During the film's research and production, Beauchamp worked closely with Till's mother, Mamie Till-Mobley, who famously insisted that her son's body be returned to Chicago and that his casket would remain open during the funeral. Beauchamp and Till-Mobley became close, speaking several times a day for eight years until her death in 2003. The film was released in 2005.

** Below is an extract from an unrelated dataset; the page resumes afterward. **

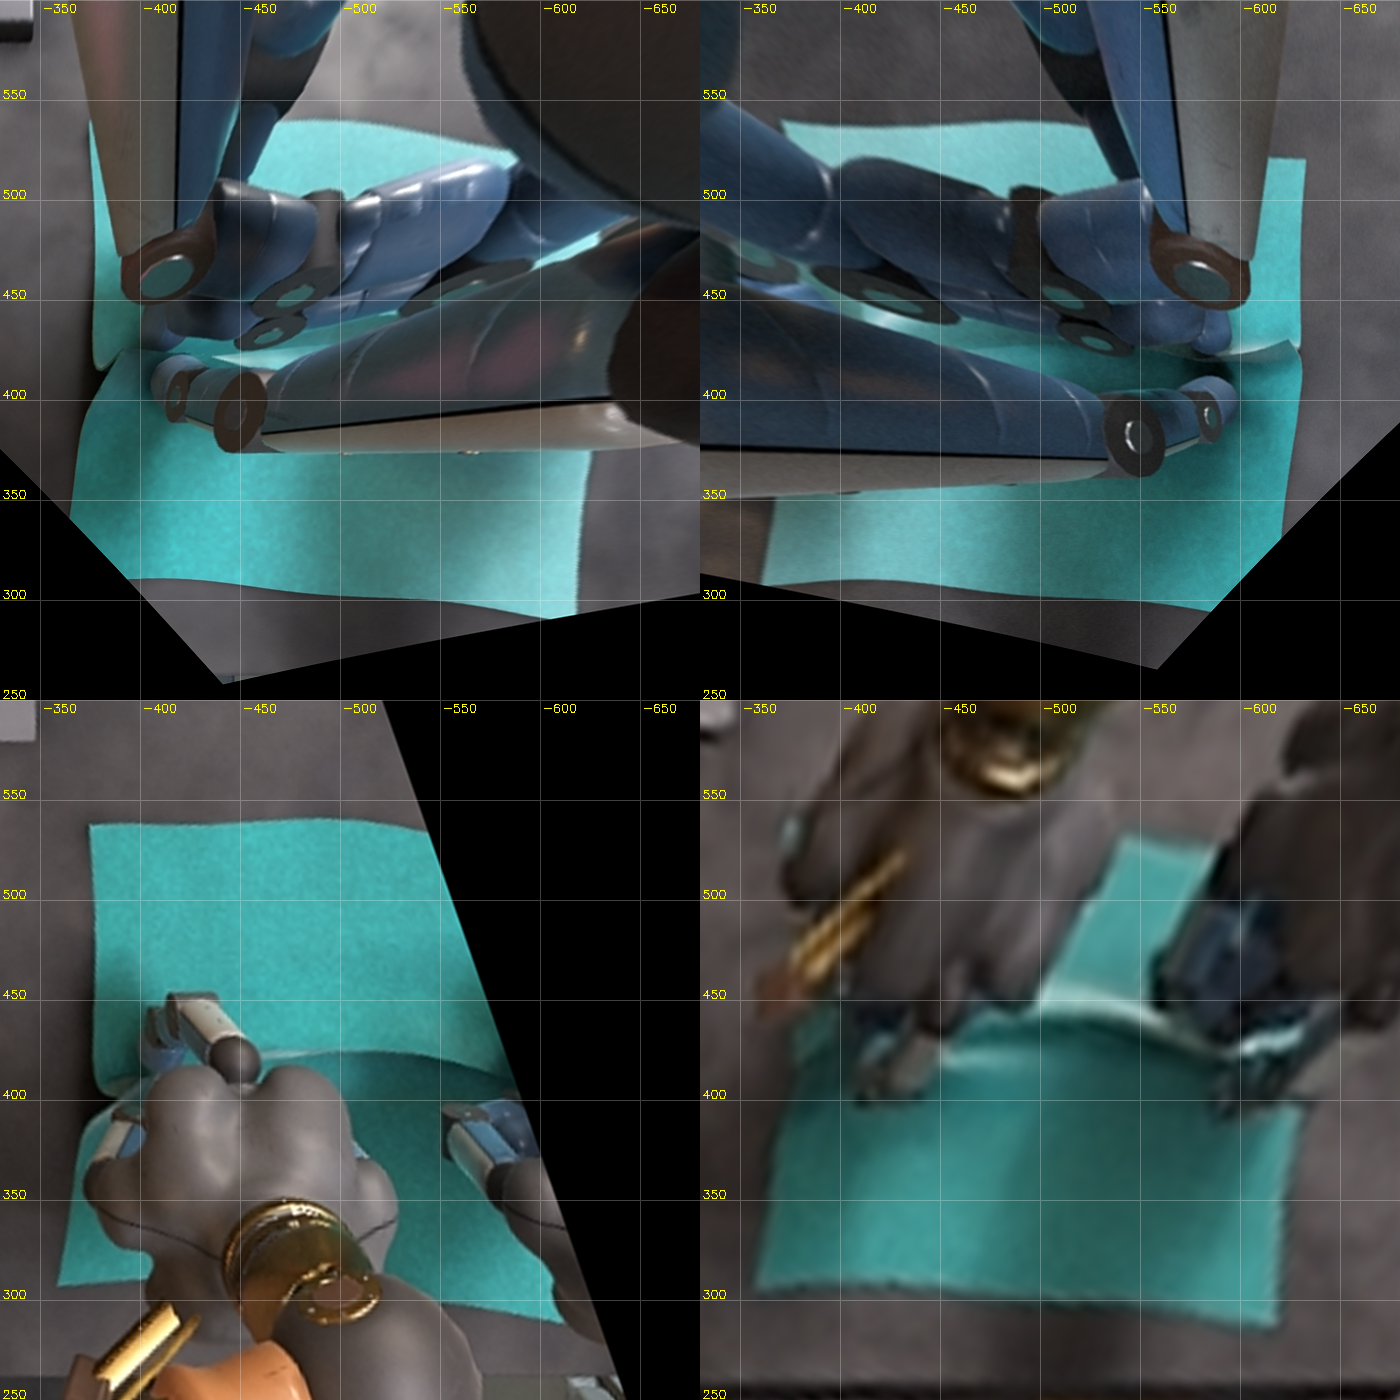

Over the course of the nine years Beauchamp spent researching the documentary, he identified several individuals, including five Black men, who he suspected had been involved in Till's murder in addition to the two who were arrested and acquitted of the crime in 1955.

====Case reopened====
Throughout the film's production, due to extensive research into witnesses and potential accomplices who had never been questioned, Beauchamp advocated for reopening of the Till case. On May 10, 2004, the United States Department of Justice announced that it would turn its 8,000 pages of information to 4th District Court of Mississippi Attorney Joyce Chiles, effectively reopening the case, but in 2007 a grand jury in Leflore County, Mississippi declined to indict anyone further. The U.S. Department of Justice has credited Beauchamp's efforts with the decision to re-open the case.

The case was reopened again in 2017 with renewed interest in Carolyn Bryant's culpability in Till's lynching, but was closed in 2021 without any new arrests.

===FBI collaboration and other work===
As a result of his documentary work, Beauchamp was approached by the Federal Bureau of Investigation (FBI)'s civil rights division to collaborate on cold cases. In 2007, he began working to produce additional documentaries about unsolved civil rights murders. Beauchamp was given access to agents who worked on the cases, and he was able to interview new individuals as someone outside of law enforcement.

===Till===
Released in October 2022, Till focuses on Till-Mobley's perspective of the Emmett Till story. The film had been in production for over a decade and stars Whoopi Goldberg as Till's grandmother, Alma; Danielle Deadwyler as Till-Mobley; and Jalyn Hall as Emmett Till. Beauchamp has expressed his desire for this film to help viewers become familiar with Till-Mobley's story and how significantly the Emmett Till case contributed to the beginnings of the civil rights movement in the United States. According to Beauchamp, who co-wrote and produced the film, "There is no other story that speaks more to this generation and to this political climate and racial climate of this country than the story of Emmett Louis Till."

Beauchamp credits directors Spike Lee and Steven Spielberg for inspiring his work as a filmmaker, and Beauchamp has explained that he hopes to educate viewers about Black history in the same manner that Spielberg has brought awareness and education to Jewish history. Beauchamp has donated many of his research materials to the Strozier Library at Florida State University, whose special collections department contain an extensive repository of materials related to the Till case.